We did break out of the two areas of resistance on QQQ, and the S&P 500 is trying to stage a breakout as well. The banking sector has held the S&P back, but banks, if the Fed doesn’t botch it for all of us, are oversold and a buyable sector.

To assess where we are with other areas and understand why this is a tale of two markets, let’s look at the Dow Jones Industrial Average, which is up a modest 3.30%. DVY, the ETF that serves as a good proxy for dividend and value stocks, is down a whopping -9%. IWM, the ETF of the Russell 2000, which is a broad index, is basically flat at 0.03% YTD, and MDY, an ETF of mid-caps, is also down -0.03% YTD.

AI has made a significant impact on the positive returns in tech and the FAANG stocks, and we expect this trend to continue.
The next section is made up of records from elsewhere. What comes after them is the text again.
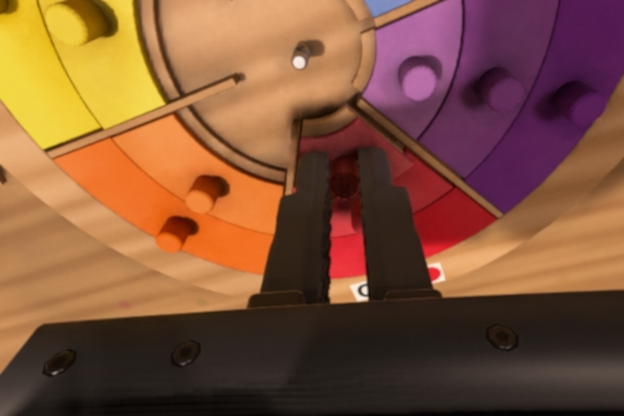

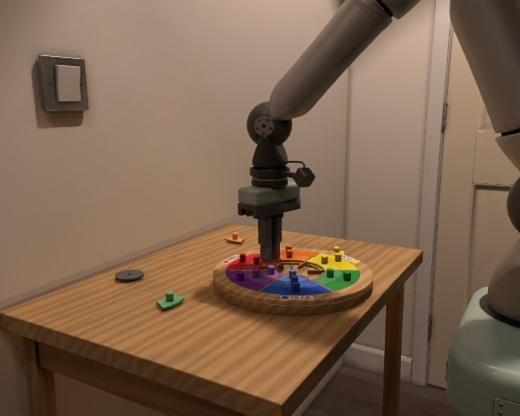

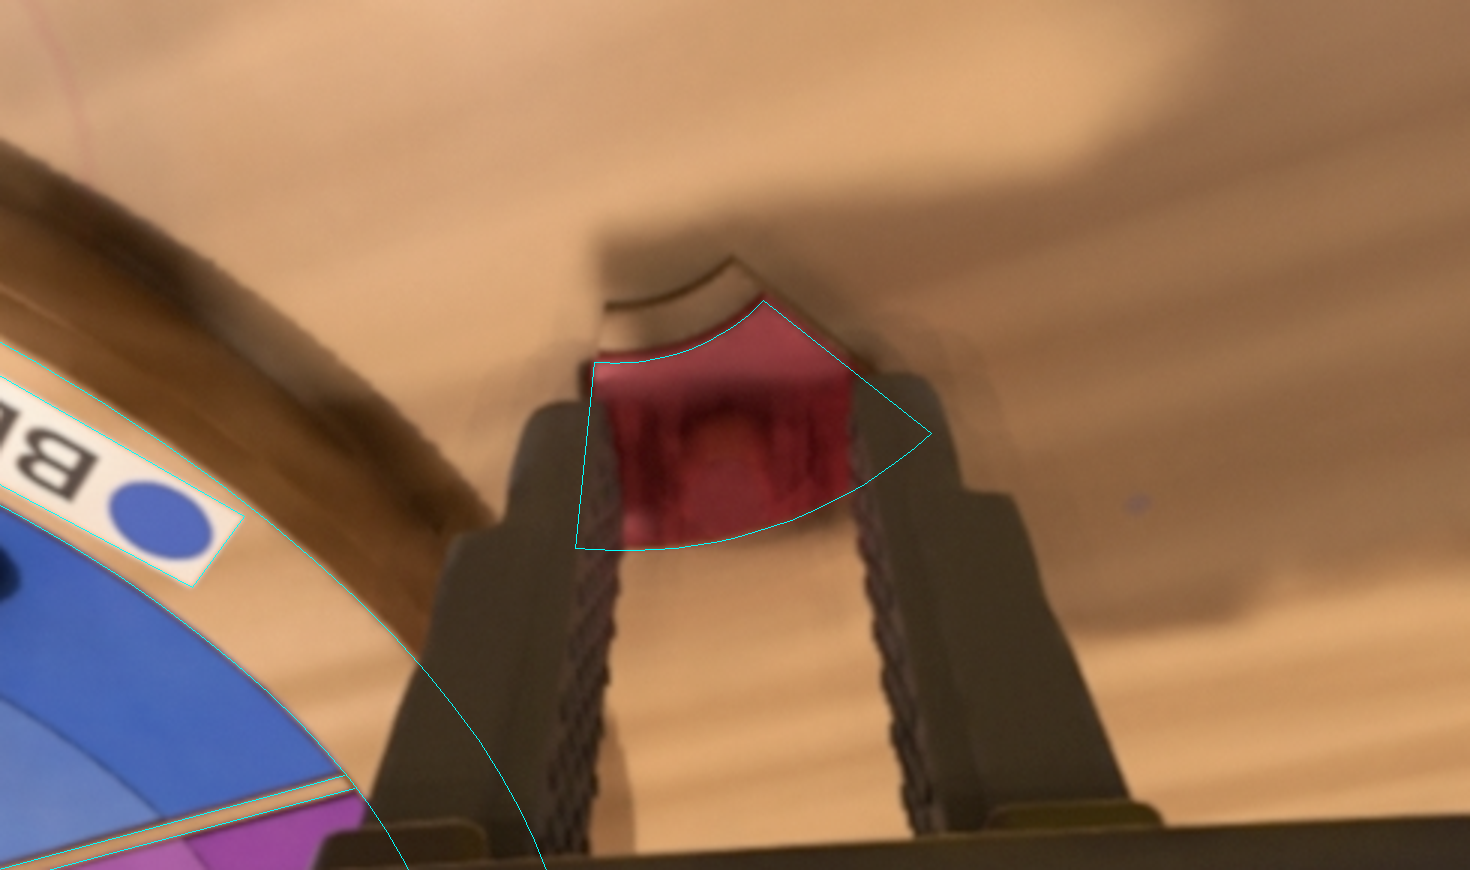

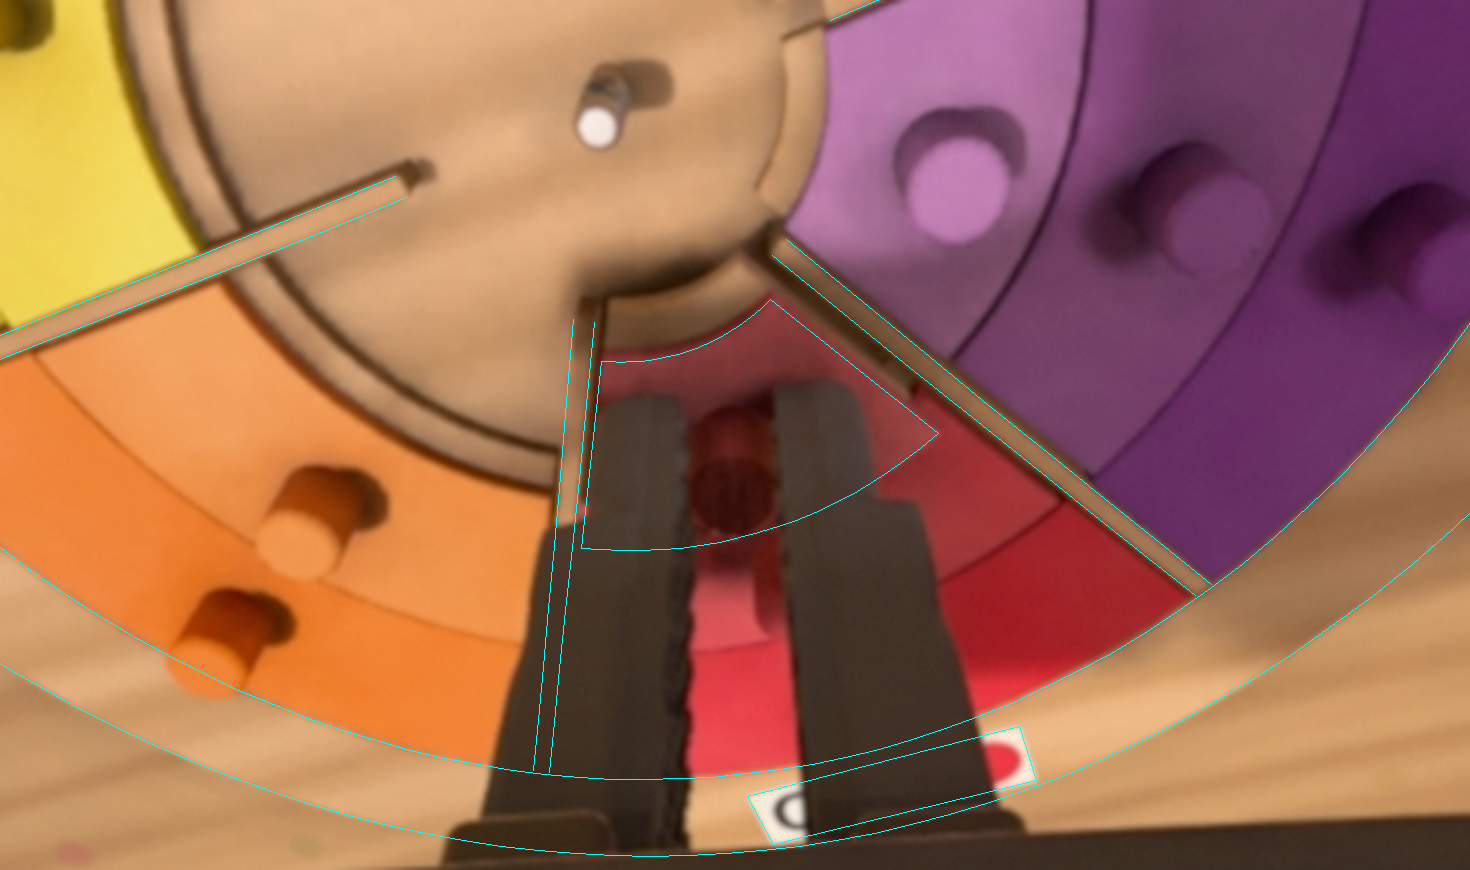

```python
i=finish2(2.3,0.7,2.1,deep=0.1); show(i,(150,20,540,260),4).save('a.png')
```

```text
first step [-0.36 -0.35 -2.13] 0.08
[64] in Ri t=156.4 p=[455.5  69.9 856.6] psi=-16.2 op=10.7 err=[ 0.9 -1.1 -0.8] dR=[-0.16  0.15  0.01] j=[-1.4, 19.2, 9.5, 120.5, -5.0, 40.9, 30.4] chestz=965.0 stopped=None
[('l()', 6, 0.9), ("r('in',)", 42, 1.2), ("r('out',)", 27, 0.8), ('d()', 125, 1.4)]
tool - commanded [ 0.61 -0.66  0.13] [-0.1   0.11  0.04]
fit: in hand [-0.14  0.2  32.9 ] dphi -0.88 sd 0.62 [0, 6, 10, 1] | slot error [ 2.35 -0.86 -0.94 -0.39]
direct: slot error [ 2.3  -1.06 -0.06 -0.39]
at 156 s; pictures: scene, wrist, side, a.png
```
In the past week, there has been a notable, incrementally positive shift in investor sentiment towards equities. Previously, many pundits claimed that stocks were ignoring enormous risks such as the debt ceiling (which is about to be off the table), war, inflation, and the Fed’s resolve, and that fundamentals could never justify the “unsustainable valuation expansion.” However, it seems that bears are now swayed by strong 1Q23 earnings (+700bp beat). Companies are making money, and the chance of a recession has dropped dramatically.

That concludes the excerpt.